Passano gli anni e Burl è ormai invecchiato: col tempo sull’altopiano è sorta una città che prospera non solo per il commercio di preziosissime ali e pellicce d’insetto ma anche per il turismo degli sportivi della caccia grossa, che sempre scendono nelle terre basse accompagnati da almeno un ex primitivo del pianeta: infatti nessuno di coloro che vi si sia avventurato senza una guida locale ha mai fatto ritorno; a volte però le spedizioni riportano anche nuovi abitanti appena rinvenuti, selvaggi che, subito sottoposti alla macchina educatrice, vengono anche avviati alla civiltà.
Così oggi il pianeta dimenticato non è più dimenticato, ricorda l’autore: anzi, è così noto che non occorre neppure dirne il nome.

La fiducia cieca nell’uomo
Il libro è tutto qui: puro escapismo animato da una fiducia incondizionata nell’uomo, nelle sue capacità e nel ruolo dominante che gli compete in quanto compimento della creazione. Nelle pagine del «Pianeta dimenticato» non c’è spazio per il dubbio, il relativismo, le debolezze, le recriminazioni o gli altri disturbi che hanno cannibalizzato la società contemporanea: per Leinster l’uomo – quanto meno quegli uomini che ne hanno le qualità per natura – è destinato a dominare su tutte le altre forme di vita, un atteggiamento comune a buona parte dei racconti fantastici scritti tra le due guerre, si pensi ad esempio a «Tumithak dei corridoi» di Charles Tanner che, pur più recente (il primo racconto della serie è stato pubblicato una dozzina di anni dopo «The Mad Planet»), presenta tuttavia la medesima certezza della superiorità dell’uomo, non solo rispetto agli altri animali ma persino rispetto agli alieni.
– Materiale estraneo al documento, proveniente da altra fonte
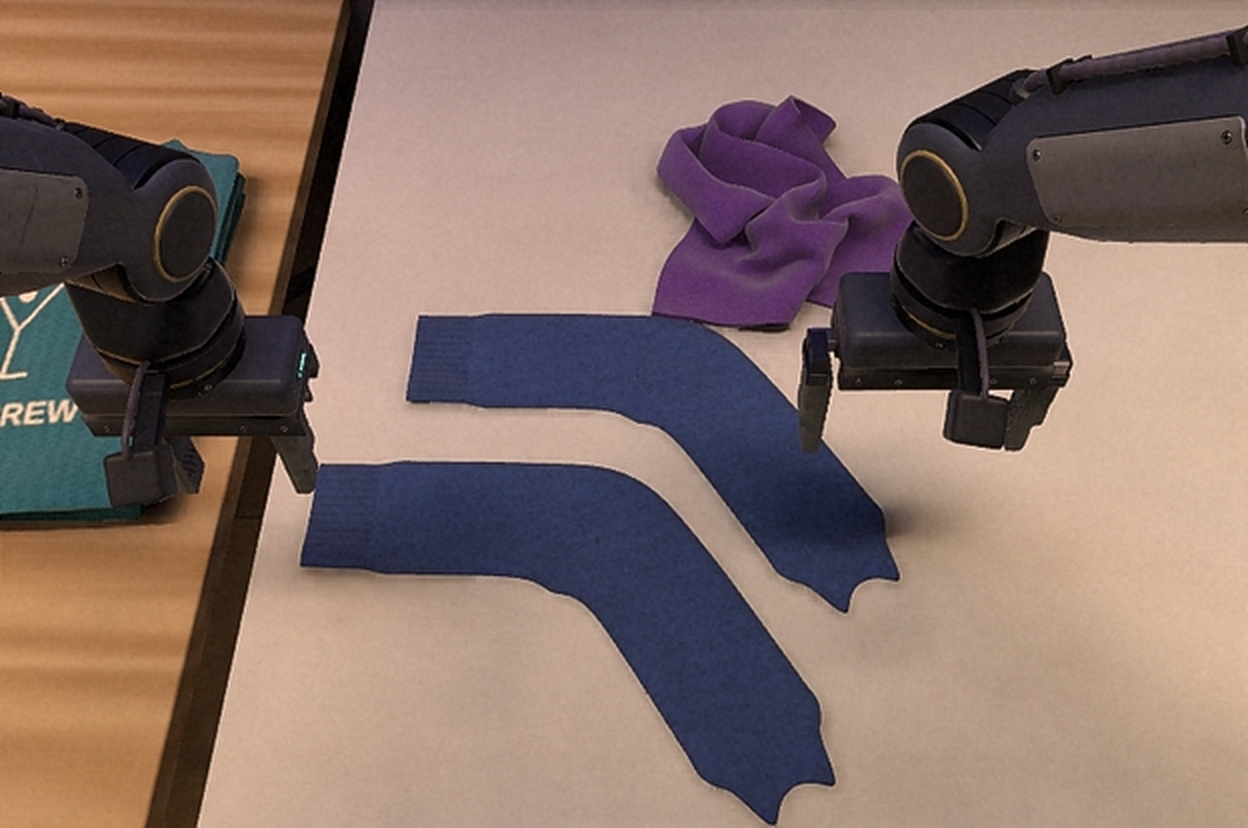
È poi la stessa convinzione che, in tempi molto più recenti, è confluita nella dottrina dell’«Humanity, Fuck Yeah», un finto filone letterario trasversale che, con una certa ironia, vuole mettere in risalto la capacità tutta umana di risollevarsi dalla polvere e vincere quando deve vedersela con un avversario non umano che ci è chiaramente superiore.
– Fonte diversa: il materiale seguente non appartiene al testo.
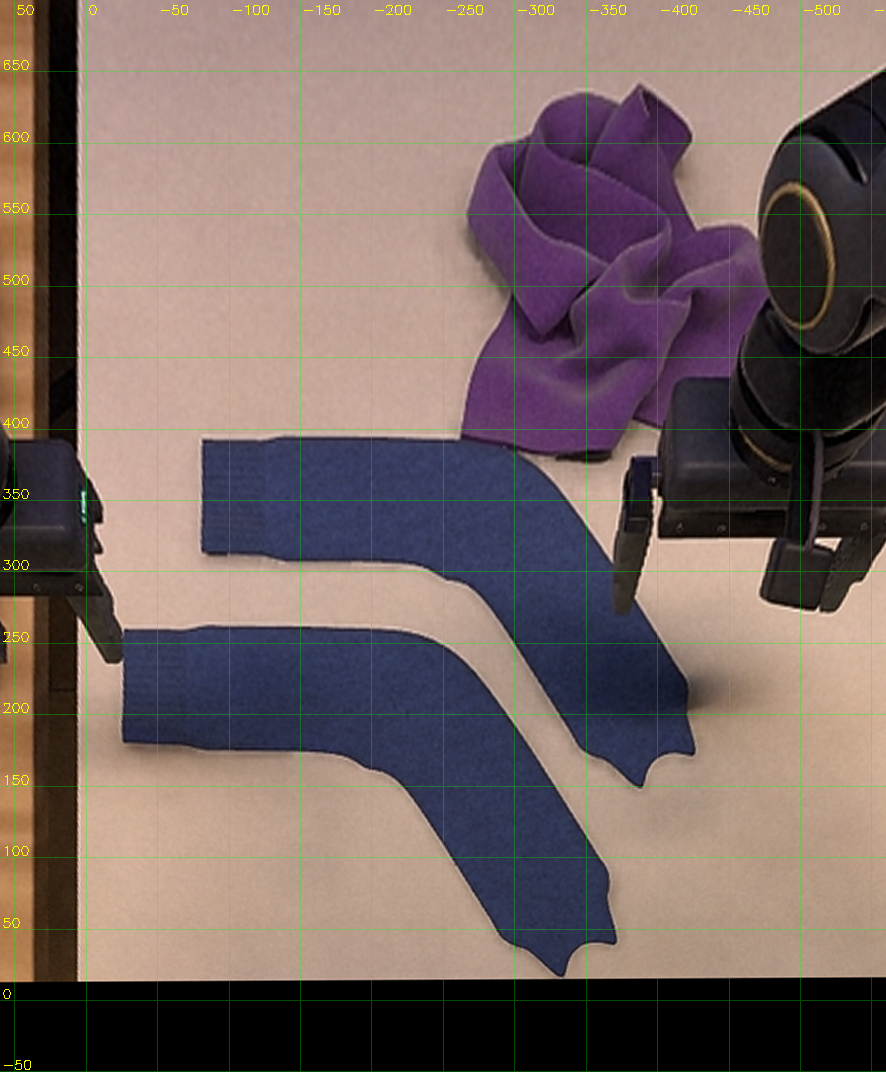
Oltre alle idee sull’uomo e sul suo ruolo di guida sono interessanti anche altri spunti che Leinster semina qua e là nel libro, come la sua visione libertariana (in seguito ripresa anche da Jack Vance, Gordon Dickson e poi, negli anni Sessanta e Settanta, da tutta una scuola di pensiero) dell’esplorazione spaziale come garanzia della pace: Leinster scrive infatti che «il segreto della pace era la libertà, e il segreto della libertà era quello di potersi allontanare dalle persone con le quali non si andava d’accordo». Semplice e condivisibile, come lo è anche il suo pessimismo – che pure ha lo stesso sapore libertariano – riguardo alla tirannia della tecnologia esasperata, quasi imposta, alla quale fa seguito una dipendenza totale dell’uomo dalle macchine (oggi potremmo dire dall’informatica) e poi, in assenza di esse, dai demagoghi o mezzi di «informazione» onnipresenti: «Perfino nelle civiltà più progredite che esistono su altri pianeti, pochi uomini usano realmente il proprio cervello. La stragrande maggioranza degli esseri umani dipende dalle macchine, non solo per i calcoli, ma anche per le decisioni. La maggior parte poi lascia che tutte le decisioni che non vengono prese dalle macchine siano prese dai loro capi». Che poi dovrebbe essere anatema per chiunque creda nella libertà individuale.
Da un punto di vista più strettamente stilistico, colpisce il taglio della narrazione: sono praticamente assenti i dialoghi, che iniziano ad affacciarsi solo nella seconda metà del secondo racconto col decisivo «Andiamo!» pronunciato da Burl a Saya, quando l’eroe riprende – e questa volta per sempre – il controllo sul suo gregge di ominicchi. Normalmente una storia senza dialoghi dovrebbe essere un mattone da leggere ma Leinster riesce a gestire così bene l’ambientazione e a intervallare le descrizioni dello scenario con i momenti di azione e gli avanzamenti di trama che l’assenza di interazioni tra i (pochi) personaggi non disturba affatto e non appesantisce nemmeno la lettura: si è invece via via sempre più immersi in questo mondo così lussureggiante, che la continua aggiunta di nuovi dettagli rende a suo modo sempre più concreto ma anche sempre più spaventoso.